Saudi Arabia could reduce its investments in the United States and the United Arab Emirates has shown political dissent with the US, according to reports by the media outlet Al Arab, something that does not favour relations between the Arab countries and the North American nation.
Ties between the two Arab countries and the United States are not the best at the moment. According to Al Arab, Mohammed bin Salman, Saudi Arabia's crown prince, is reportedly critical of President Joe Biden's administration for alleged US interference in the Kingdom's internal affairs, implying that Saudi investment in the US would be reduced as a result. The crown prince gave an interview to The Atlantic in which he said that he "does not care" if Joe Biden misinterprets what he said, leaving a certain feeling of unease, as it seems that the US president has had no contact with him despite the fact that he has been in the White House for more than a year, according to information from Al Arab.

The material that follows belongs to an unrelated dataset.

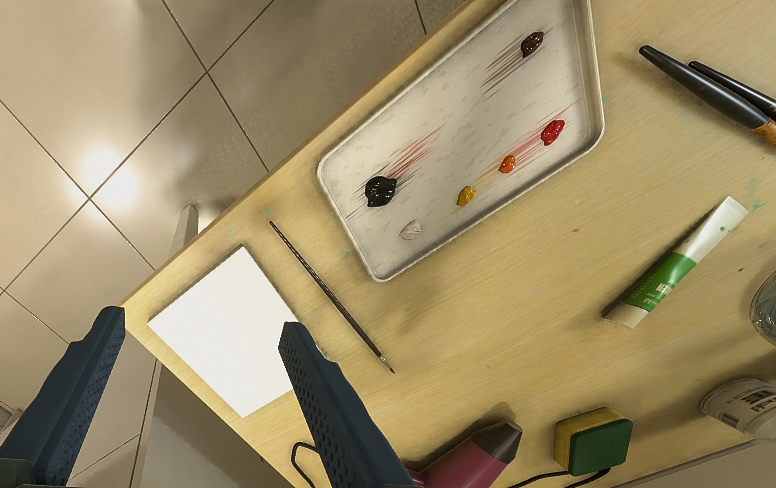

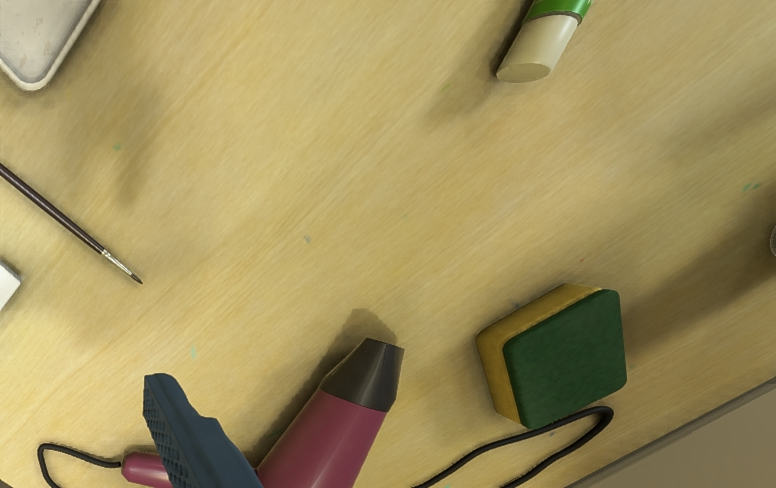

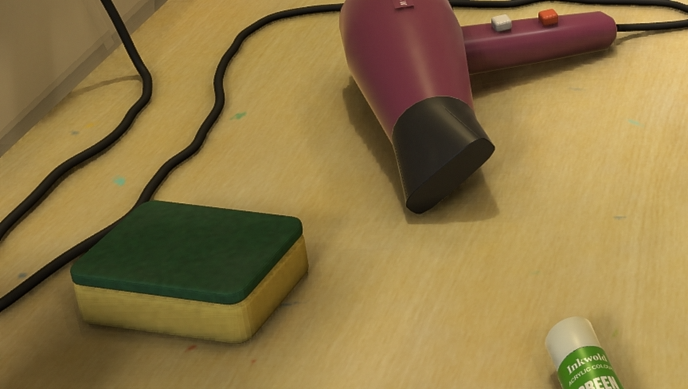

The crown prince, who believes that Biden could focus his interests away from Saudi Arabia and the Middle East, said that he has no right to influence Saudi policy or to define with whom the kingdom should deal. "Lobbying has not worked throughout history, and it will not work," said Mohammed bin Salman about possible pressures or conditionalities on Saudi foreign policy.

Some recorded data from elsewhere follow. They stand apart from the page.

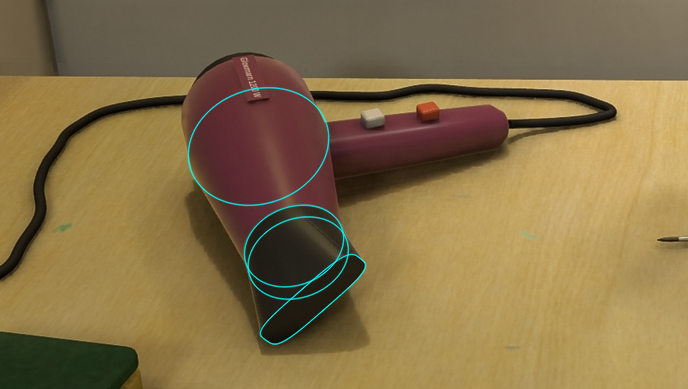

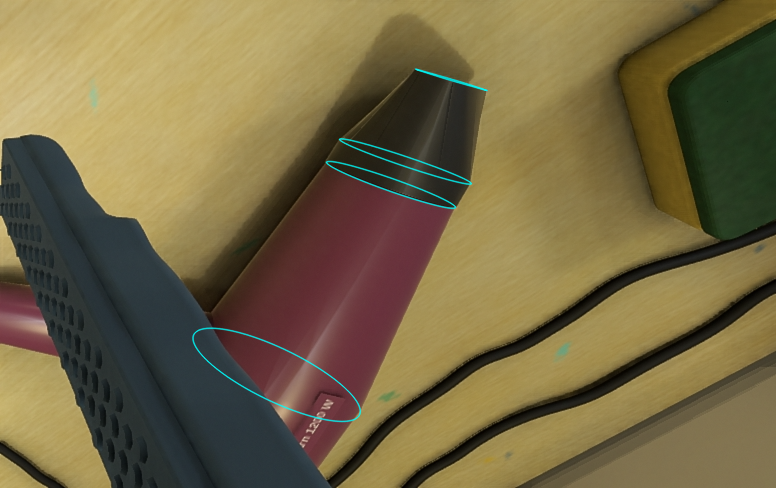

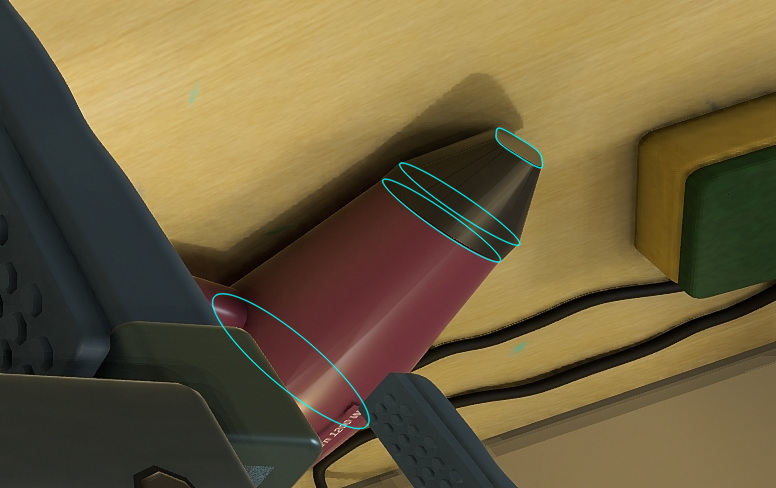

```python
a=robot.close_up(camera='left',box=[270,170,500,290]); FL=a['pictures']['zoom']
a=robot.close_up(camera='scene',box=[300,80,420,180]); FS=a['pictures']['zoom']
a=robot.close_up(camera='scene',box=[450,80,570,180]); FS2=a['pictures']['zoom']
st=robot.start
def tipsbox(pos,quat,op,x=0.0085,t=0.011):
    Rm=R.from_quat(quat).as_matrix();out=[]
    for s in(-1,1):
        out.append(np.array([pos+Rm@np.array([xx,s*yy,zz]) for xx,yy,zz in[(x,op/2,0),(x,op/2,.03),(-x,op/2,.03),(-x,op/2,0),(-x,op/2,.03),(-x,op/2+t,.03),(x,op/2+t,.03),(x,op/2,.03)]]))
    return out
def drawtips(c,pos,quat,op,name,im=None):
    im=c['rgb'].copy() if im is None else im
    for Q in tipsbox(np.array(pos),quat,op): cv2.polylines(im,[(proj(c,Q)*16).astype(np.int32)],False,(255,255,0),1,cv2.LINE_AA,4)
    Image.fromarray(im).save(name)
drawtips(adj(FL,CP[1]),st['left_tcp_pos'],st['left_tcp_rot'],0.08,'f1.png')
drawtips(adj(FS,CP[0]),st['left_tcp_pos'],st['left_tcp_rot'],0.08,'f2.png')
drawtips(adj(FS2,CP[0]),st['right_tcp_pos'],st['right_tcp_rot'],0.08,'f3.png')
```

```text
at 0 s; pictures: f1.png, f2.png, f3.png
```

According to a number of experts, the US's relative neglect absolves Riyadh of any political obligation to the United States. In this sense, Mohammed bin Salman accords high status to his country, a member of the G20 and one of the world's fastest-growing economic nations, putting it on a par with the major powers.
On this point, it is also worth highlighting the possible nuclear agreement that could be reached with the Islamic Republic of Iran, through the negotiations underway with Europe and the United States. Saudi Arabia remains suspicious of Iran, its great political rival in the Middle East and a major representative of the Shia branch of Islam that is fighting for dominance in the region against the Sunni side sponsored by the Saudi kingdom. The Saudi kingdom does not like the rapprochement with the Ayatollahs' regime.
On the other hand, the UAE ambassador to Washington, Yousef al-Otaiba, reportedly spoke of tension with the US, according to Al Arab, while there has been some evidence of a rift between Abu Dhabi and Washington over the vote on the US-sponsored draft resolution at the United Nations condemning the Russian attack on Ukraine.
Russia has logically been isolated on the international stage for its attack on Ukraine, although the latest UN condemnation resolution raised certain doubts about the vote due to the tradition of non-alignment of non-Western countries, which dates back to the Cold War era. As the newspaper El País noted, the Arab world maintained a less prominent profile, with the exception of Kuwait, when it came to harshly condemning the Russian offensive. The UAE ended up supporting the resolution condemning Russia despite abstaining in the previous Friday's failed resolution, according to Al Arab. Most African and Latin American countries supported the initiative, while the two Asian giants, China and India, chose to abstain. China was one of three countries that abstained in Friday's vote on the failed Security Council resolution, while India, dependent on Moscow for military aid, maintained an equidistant position.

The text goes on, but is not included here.